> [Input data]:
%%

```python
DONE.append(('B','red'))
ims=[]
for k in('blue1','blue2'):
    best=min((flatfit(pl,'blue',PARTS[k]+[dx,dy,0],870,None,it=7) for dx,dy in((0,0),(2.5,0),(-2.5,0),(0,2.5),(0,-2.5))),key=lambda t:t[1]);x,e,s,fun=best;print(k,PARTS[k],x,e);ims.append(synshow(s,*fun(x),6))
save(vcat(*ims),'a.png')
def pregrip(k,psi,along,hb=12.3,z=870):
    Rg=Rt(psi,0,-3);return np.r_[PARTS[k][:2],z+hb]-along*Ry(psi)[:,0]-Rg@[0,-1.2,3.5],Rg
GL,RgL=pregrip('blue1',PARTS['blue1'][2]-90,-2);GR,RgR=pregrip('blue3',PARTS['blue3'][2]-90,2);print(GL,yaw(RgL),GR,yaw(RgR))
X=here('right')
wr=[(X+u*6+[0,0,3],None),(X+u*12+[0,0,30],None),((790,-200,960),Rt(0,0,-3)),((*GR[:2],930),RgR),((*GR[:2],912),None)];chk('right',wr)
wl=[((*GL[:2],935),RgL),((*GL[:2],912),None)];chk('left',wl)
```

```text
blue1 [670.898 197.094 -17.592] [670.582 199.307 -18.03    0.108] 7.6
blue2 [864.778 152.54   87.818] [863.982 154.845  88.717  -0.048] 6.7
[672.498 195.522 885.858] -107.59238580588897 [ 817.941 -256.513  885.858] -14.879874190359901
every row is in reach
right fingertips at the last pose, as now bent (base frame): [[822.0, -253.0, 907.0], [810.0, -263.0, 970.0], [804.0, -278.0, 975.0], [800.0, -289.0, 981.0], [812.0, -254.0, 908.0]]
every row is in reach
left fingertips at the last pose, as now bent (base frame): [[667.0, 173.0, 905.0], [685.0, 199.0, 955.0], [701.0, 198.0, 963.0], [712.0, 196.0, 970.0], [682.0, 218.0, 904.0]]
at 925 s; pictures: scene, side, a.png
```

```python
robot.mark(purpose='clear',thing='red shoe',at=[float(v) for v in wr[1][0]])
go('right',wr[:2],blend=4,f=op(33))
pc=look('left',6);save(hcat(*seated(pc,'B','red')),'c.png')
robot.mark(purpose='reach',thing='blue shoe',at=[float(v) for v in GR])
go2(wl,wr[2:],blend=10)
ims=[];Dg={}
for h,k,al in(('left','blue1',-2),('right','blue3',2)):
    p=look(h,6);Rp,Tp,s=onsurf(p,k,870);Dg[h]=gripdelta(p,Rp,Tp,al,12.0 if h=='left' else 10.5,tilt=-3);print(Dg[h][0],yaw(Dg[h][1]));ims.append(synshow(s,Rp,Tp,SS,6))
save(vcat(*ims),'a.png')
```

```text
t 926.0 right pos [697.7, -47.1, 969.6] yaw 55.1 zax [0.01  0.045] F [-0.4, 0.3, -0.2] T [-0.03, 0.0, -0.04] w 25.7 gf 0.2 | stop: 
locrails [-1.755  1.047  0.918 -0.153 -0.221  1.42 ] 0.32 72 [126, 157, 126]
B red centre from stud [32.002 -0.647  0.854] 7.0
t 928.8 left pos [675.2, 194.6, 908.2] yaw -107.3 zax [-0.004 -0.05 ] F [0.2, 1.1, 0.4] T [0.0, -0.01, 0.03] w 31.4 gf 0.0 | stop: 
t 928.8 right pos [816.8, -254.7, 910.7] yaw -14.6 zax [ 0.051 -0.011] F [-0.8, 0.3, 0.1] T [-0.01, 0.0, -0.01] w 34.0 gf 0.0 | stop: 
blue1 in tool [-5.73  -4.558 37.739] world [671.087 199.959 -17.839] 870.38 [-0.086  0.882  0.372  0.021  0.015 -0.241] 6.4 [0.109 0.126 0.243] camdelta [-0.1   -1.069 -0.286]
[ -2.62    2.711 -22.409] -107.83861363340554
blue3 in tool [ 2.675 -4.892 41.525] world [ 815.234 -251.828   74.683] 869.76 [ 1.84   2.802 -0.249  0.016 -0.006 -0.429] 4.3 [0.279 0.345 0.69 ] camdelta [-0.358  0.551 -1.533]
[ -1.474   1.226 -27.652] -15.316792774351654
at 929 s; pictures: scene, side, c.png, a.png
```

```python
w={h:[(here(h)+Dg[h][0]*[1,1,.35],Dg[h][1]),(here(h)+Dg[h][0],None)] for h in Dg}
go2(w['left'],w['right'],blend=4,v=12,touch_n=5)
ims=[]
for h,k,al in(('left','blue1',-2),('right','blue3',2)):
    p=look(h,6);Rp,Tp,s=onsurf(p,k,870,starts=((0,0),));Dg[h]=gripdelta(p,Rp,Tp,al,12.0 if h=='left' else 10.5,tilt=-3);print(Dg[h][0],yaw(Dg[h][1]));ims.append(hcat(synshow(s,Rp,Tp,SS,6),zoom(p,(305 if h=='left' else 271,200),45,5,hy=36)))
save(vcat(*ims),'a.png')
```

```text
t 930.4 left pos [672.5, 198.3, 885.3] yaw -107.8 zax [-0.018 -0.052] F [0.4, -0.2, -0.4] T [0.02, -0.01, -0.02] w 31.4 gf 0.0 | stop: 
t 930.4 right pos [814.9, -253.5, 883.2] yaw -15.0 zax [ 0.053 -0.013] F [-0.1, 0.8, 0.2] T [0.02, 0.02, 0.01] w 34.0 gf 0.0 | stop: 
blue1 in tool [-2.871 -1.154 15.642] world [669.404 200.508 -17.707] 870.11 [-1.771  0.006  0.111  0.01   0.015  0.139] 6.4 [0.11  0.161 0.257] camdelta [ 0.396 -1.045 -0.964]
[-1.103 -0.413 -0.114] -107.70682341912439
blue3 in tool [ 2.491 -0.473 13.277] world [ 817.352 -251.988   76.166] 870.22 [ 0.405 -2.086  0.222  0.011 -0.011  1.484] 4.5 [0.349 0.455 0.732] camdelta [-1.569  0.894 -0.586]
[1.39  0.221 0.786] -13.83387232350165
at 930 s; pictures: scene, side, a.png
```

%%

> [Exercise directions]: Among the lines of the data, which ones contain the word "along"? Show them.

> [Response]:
def pregrip(k,psi,along,hb=12.3,z=870):
    Rg=Rt(psi,0,-3);return np.r_[PARTS[k][:2],z+hb]-along*Ry(psi)[:,0]-Rg@[0,-1.2,3.5],Rg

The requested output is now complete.